If you think about it, every beginning is in the middle of something. My life is in the middle of my parent’s life. And theirs were in the middle of their parents. My actions influence the middle of someone else’s life. But we must all start somewhere. And so, this will be my start.
Oscar Wilde said, “Be yourself; everyone else is taken.” I endeavor to be.
You may call me Ryver (like River). This is the best way to describe myself. Ever flowing; ever moving; ever seeking. A river while guided by the Earth, cuts its own path to destiny. A river flows and absorbs the things around it carrying the flotsam and silt with it to the end. This is how I see myself.
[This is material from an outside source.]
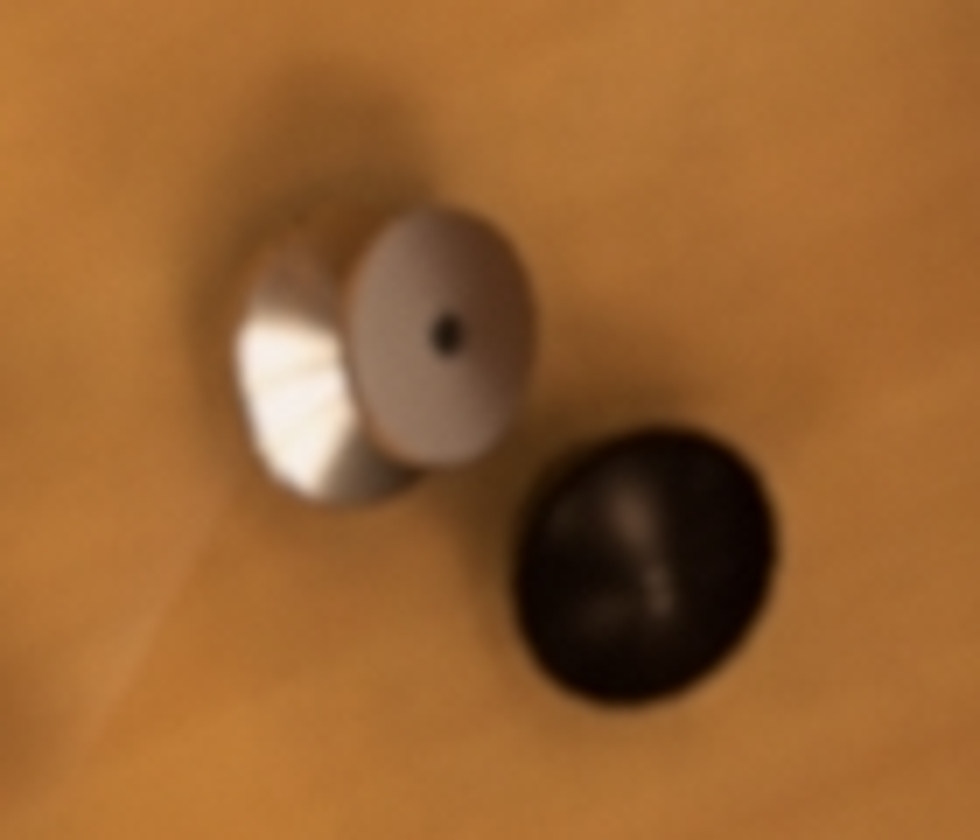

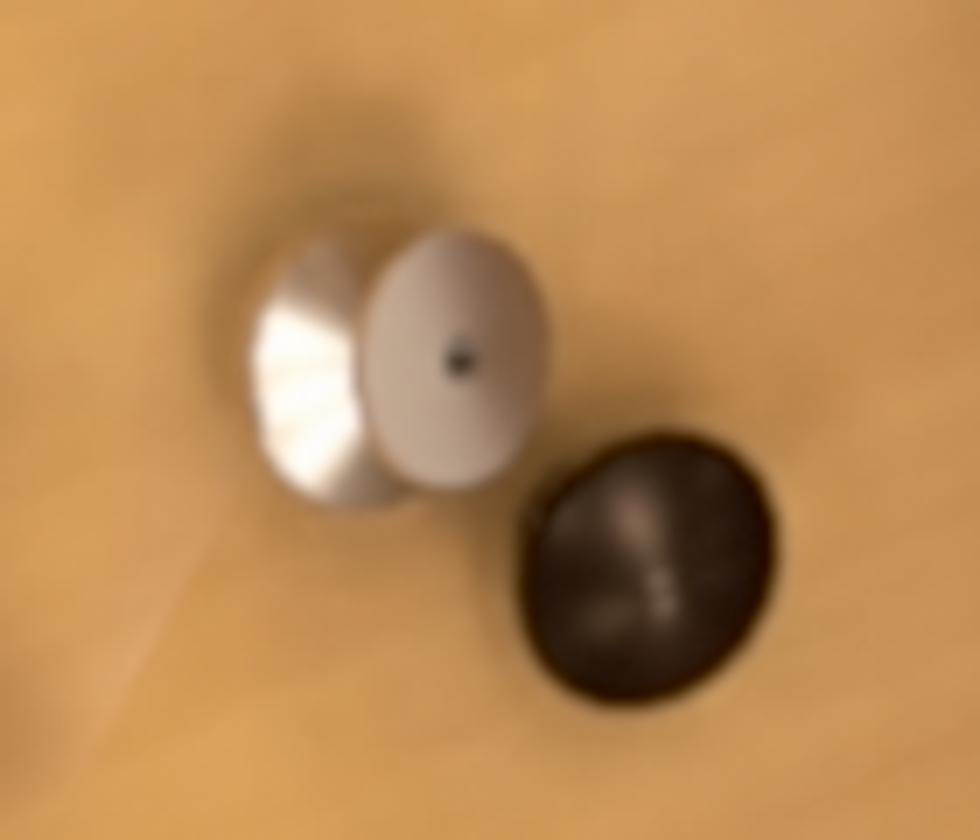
Taking bits and pieces of my surrounding and carrying their significance with me. Some things are pollution, poison, death. While others are pleasant, cleansing, and healing.
I am not always so poetic. Finding the words to express myself isn’t simple. Analogies and similes help me paint the picture best. I believe anyone would do the same. To describe something you must make the other person feel your pain, happiness, sorrow.
I am a denial depression-ist. Or rather, I am in denial of my depression. By believing it doesn’t exist I am able to embrace my happiness. If you pretend long enough it becomes true right? For me this only works until it doesn’t. Then the whole world comes crashing down and I have to rebuild my shelter.
I am the oldest of three. Headstrong, stubborn, and perpetually afraid of everything. My father passed three years this Christmas Eve. Leaving behind a shell of a widow. My mother has never been strong minded and now she is just existing. Waiting for…I do not know what. My sister (middle child) working on a DR in animal biology. My brother (youngest) is a stupid, smart math major. We all work and live in different worlds. But we will always be family.